Siempre vieron al pueblo como un montón de espaldas que corrían hacia allá. Roque Dalton.
El año y no debe sorprendernos, comenzó caliente en la calle. Maestros, obreros, profesores, pensionados, jubilados y deberían sumarse, entre otros, el sector salud y cual paradoja, el de los trabajadores al servicio del estado, han salido y hecho saber al mundo que ya no soportan el desastre que los aniquila.
Los agentes del denominado orden público y los rangos bajos de la FANB, por cierto, también adolecen de la misma precariedad existencial. El empobrecimiento y la crisis que nos hace frágiles y vulnerables no parece economizar sino a los enchufados y al especulativo sector comercial, dicho sea de paso.
Hasta ahora; la sociedad se ha mostrado resignada o inerme, por así reseñar la conducta de un sector que no hace mas que luchar a diario por la subsistencia; entiéndase, los que con no obstante más pena que gloria apenas pueden encarar el drama de las morbilidades del cuerpo y del espíritu que, se diría, se dieron cita a la misma hora para afligir en comparsa a la familia venezolana. Una ingente Venezuela vegeta y languidece, en lugar de vivir.
Las razones de ese patológico cuadro que apenas describo son diversas y van, desde el efecto despersonalizante que nos ha venido socavando antropológicamente, desciudadanizándonos, deshumanizándonos, cosificándonos, hasta llegar; al limite mismo en que la gravedad del reto vivencial y su insultante permanencia origina una paroxística indignación.
En cualquier democracia, en que el consecuente y gravoso contencioso social, político, institucional que nos asfixia termine por promover protestas; no solo las comprenderían sino que las saludarían pero, la pervertida clase político y militar que gobierna, esa misma que ostenta el poder y lo usurpa todo, además de exhibir sus cúpulas, un rostro impertérrito del que brota un impávido discurso que entremezcla la mentira, la posverdad y la amenaza cínica del ogro ahíto de irresponsable impunidad, recurre al expediente fascista de descalificar al ciudadano, criminalizarlo, judicializarlo, con el argumento de que la queja, el reclamo, la crítica no son sino odio.

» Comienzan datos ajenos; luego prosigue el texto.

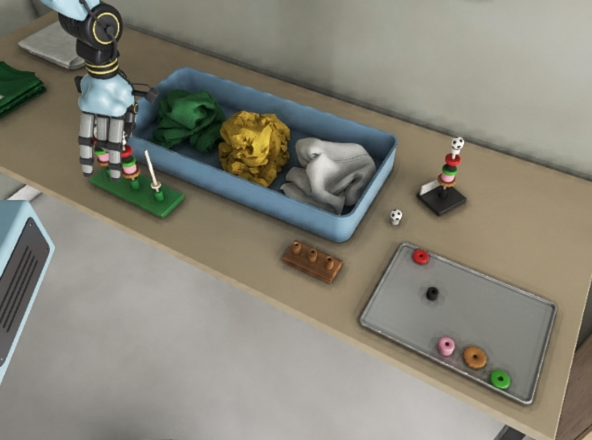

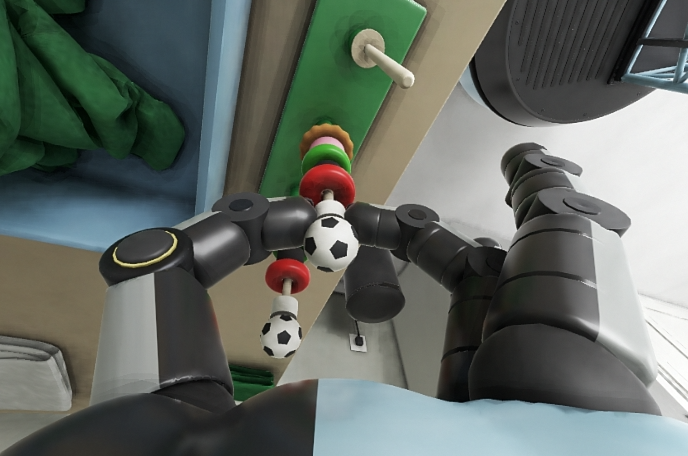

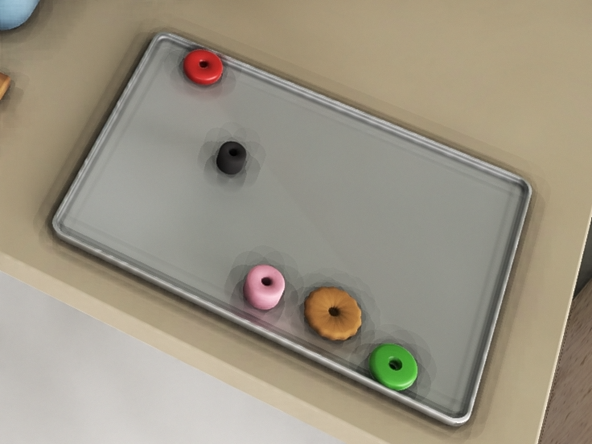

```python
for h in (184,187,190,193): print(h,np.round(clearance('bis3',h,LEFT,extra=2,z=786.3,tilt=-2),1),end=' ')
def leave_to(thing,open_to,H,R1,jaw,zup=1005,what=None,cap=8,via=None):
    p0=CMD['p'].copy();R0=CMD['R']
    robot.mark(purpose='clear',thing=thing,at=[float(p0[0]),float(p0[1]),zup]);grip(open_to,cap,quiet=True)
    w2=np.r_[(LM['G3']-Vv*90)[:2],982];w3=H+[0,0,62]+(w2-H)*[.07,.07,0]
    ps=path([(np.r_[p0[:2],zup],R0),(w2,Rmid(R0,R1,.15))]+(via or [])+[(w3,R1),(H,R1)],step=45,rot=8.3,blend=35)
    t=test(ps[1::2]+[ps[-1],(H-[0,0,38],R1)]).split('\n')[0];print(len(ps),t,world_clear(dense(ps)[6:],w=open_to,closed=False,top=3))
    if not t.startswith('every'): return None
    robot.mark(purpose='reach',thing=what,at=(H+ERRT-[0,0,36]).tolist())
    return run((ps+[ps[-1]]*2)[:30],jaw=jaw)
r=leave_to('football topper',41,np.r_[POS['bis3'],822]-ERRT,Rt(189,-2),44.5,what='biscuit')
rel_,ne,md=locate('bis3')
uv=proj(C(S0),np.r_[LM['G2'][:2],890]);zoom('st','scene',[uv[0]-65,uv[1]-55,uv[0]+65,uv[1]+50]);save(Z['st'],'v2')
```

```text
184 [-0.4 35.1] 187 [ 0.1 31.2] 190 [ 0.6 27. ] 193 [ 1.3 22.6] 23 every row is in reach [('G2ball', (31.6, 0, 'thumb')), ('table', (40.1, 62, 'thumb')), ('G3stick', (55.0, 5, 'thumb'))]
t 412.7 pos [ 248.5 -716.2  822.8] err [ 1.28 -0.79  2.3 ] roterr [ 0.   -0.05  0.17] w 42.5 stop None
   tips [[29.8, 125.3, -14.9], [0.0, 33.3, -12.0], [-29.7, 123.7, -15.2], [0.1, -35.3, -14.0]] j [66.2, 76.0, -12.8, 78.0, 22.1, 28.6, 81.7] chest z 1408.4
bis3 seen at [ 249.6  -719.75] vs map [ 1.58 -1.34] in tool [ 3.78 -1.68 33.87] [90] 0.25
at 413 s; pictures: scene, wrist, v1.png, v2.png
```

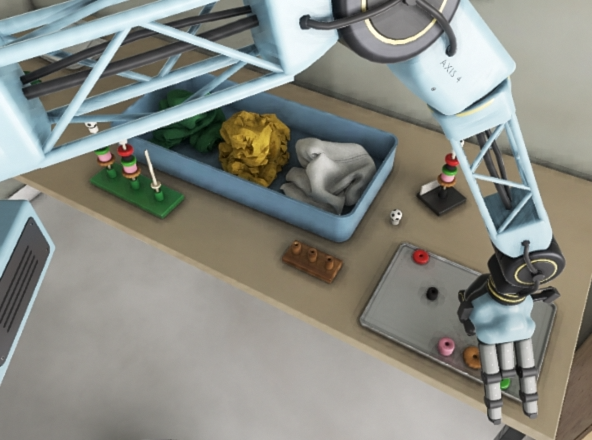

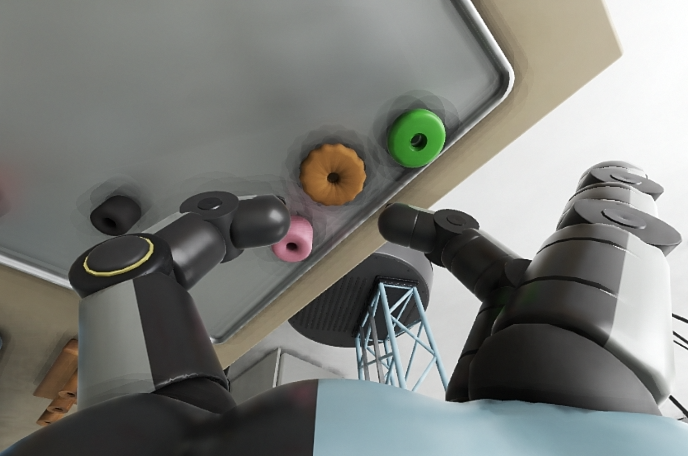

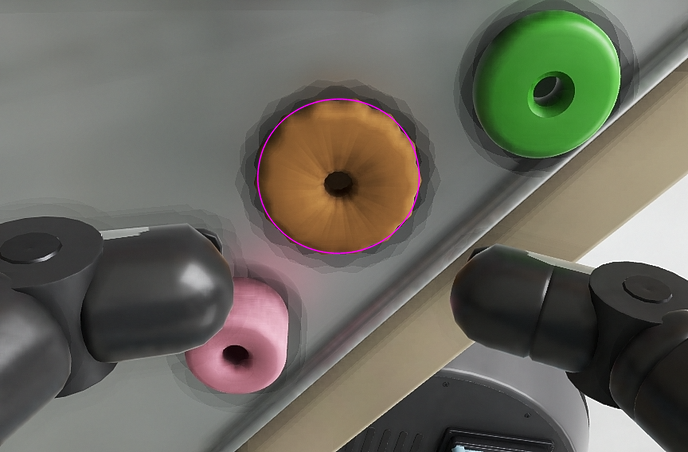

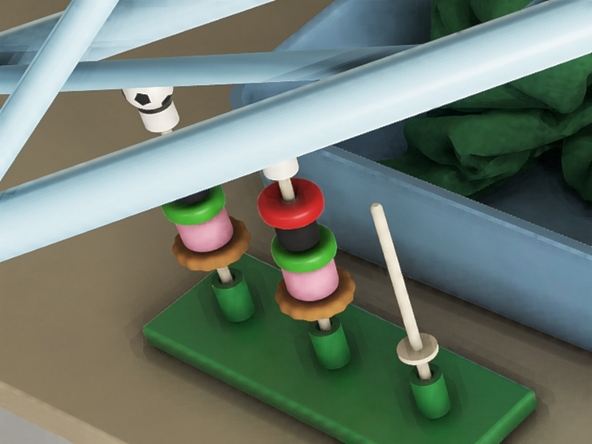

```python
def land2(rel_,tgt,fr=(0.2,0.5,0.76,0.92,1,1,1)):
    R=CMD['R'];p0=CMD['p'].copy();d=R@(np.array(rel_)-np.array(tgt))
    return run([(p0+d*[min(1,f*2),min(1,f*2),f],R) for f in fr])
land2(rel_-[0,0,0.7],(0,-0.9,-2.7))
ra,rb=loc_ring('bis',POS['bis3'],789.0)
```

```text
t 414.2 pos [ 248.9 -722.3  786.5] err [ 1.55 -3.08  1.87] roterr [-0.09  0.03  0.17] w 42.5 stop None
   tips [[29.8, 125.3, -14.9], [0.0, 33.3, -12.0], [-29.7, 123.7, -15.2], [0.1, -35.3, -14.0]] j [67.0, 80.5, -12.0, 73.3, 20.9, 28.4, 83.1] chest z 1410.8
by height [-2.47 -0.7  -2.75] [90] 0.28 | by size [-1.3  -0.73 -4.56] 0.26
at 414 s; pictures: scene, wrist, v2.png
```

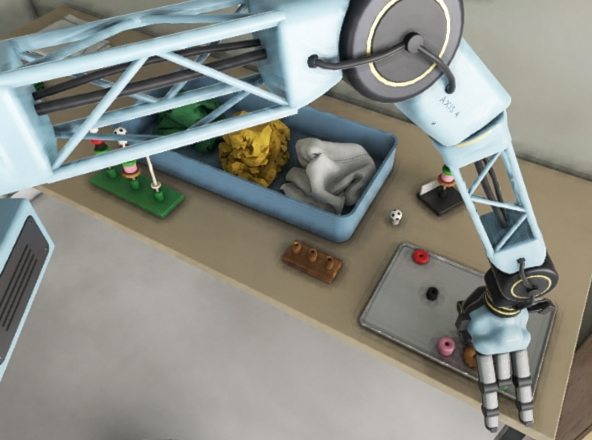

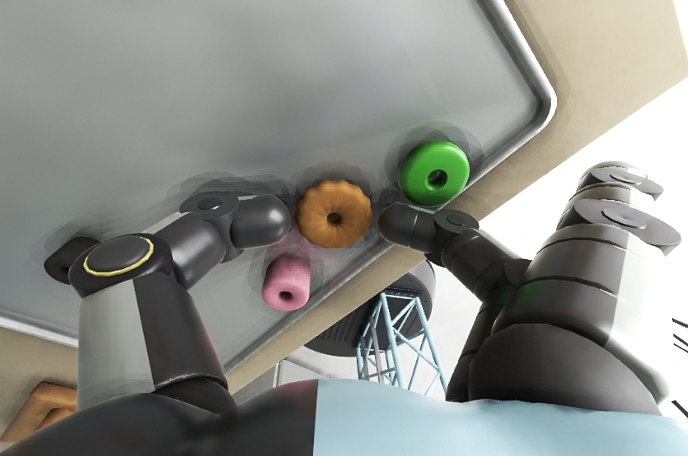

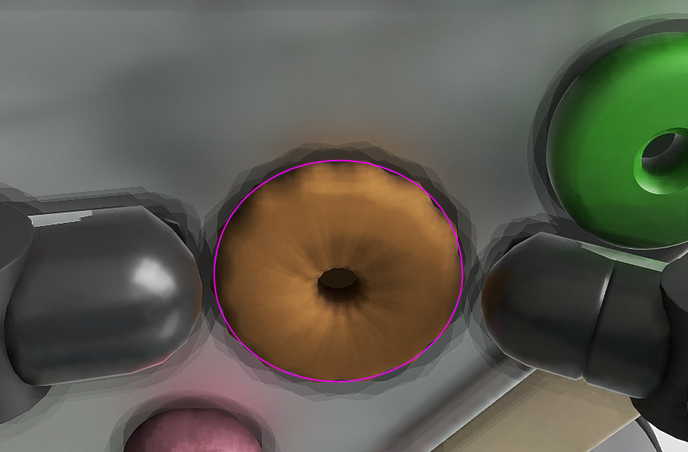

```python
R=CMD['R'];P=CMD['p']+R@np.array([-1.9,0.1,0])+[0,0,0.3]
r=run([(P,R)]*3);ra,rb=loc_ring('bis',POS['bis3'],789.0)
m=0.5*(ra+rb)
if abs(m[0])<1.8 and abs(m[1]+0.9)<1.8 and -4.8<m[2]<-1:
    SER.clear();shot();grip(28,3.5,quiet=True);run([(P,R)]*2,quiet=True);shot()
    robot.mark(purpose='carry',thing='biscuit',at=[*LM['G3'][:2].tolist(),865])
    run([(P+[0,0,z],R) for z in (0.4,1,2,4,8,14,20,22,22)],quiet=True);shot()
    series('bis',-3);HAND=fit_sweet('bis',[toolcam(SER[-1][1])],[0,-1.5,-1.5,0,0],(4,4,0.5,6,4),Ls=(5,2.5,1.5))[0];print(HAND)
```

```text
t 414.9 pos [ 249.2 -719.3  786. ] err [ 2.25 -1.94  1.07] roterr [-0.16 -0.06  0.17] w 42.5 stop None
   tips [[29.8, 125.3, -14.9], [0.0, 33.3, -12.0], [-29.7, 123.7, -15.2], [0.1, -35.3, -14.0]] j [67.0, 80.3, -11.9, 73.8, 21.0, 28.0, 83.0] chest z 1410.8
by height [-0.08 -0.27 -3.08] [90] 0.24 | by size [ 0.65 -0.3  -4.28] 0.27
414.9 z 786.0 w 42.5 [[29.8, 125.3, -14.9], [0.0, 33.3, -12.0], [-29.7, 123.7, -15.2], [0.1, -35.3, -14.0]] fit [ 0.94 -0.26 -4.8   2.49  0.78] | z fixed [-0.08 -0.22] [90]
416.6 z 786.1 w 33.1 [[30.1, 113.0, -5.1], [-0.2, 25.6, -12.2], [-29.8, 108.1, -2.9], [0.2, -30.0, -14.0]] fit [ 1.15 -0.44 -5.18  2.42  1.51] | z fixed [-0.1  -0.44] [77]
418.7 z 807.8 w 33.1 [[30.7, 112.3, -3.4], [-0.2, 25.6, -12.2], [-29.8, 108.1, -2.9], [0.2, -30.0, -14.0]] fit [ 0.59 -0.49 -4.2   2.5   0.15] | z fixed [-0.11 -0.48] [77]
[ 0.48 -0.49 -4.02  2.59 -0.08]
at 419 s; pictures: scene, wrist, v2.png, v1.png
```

¿Es que no hemos soportado bastante una revolución a la que solo se le pueden acreditar todos los fracasos posibles? De ser un país rico, admirado, reconocido, valorado y envidiado, en apenas 23 años, el difunto y sus epígonos nos han arruinado, lastrado, vaciado, material y espiritualmente. Nos han desarraigado y empujado a la peligrosa aventura de la migración. Contaminaron la institucionalidad, pudrieron la justicia y secuestraron la soberanía, la democracia, la constitucionalidad, la universidad, la fábrica, la escuela y la mismísima fuerza armada, antes nacional y ahora del psuv, e incluso, obscurecieron el crisol histórico del legado de Bolívar, arrogándoselo al tiempo que irrogaban la patria de todo género de estulticias, estolideces, torpezas y pegajosa, empalagosa, mediocridad.
Pusieron un cepo a la verdad, al periódico, a la radio para acallarnos y peor aún, nos llenaron de presos políticos civiles y militares porque en su intolerancia bruta, no aceptan ningún ejercicio de expresión crítica. No soportan ni una sátira, ni una diatriba en un sindicato de Guayana o en un cónclave de maestros.
La reacción inocentona de unos servidores públicos, sin armas, pacíficos, sobrios, manifestantes hartos de la incapacidad, cansados de las falacias de los dignatarios públicos, los ha asustado. ¿Por qué? El que la debe, la teme; y ellos saben que este pueblo tiene razones para arrostrarles que son artífices de una catástrofe, de una tragedia, de un atentado contra la nacionalidad.
La otra interrogante es, ¿cuánto esta ese ingenuo contingente del cuerpo político decidido a exponer, a comprometer? Y de esa respuesta dependerá todo.
La iglesia se la ha jugado también. Llamó a ciudadanizarse; a salir del ghetto de los indiferentes que gimen, pero, no hacen más que eso. Valiente gesto de los de sotana que, puede soliviantar favorablemente a los que hacen de automarginados, irresolutos, bucólicos y enajenados.
El odio no es del que demanda, exige, censura sino de los que sabiendo legítimo el cuestionamiento, no lo asumen como parte de la normalidad socio política, sino de osados y temerarios paisanos que se atreven a pedirle cuenta a los detentadores de poder, de un estado que, no por fallido, les priva de los gozos concupiscentes.
Hay que poner en práctica los derechos de la sociedad democrática, pero, persistiendo, insistiendo, repitiendo el largo memorial de los agravios y denuestos de los que hemos sido y somos víctimas. ¡Es hora de hacer y no dejar para después lo que debemos hacer!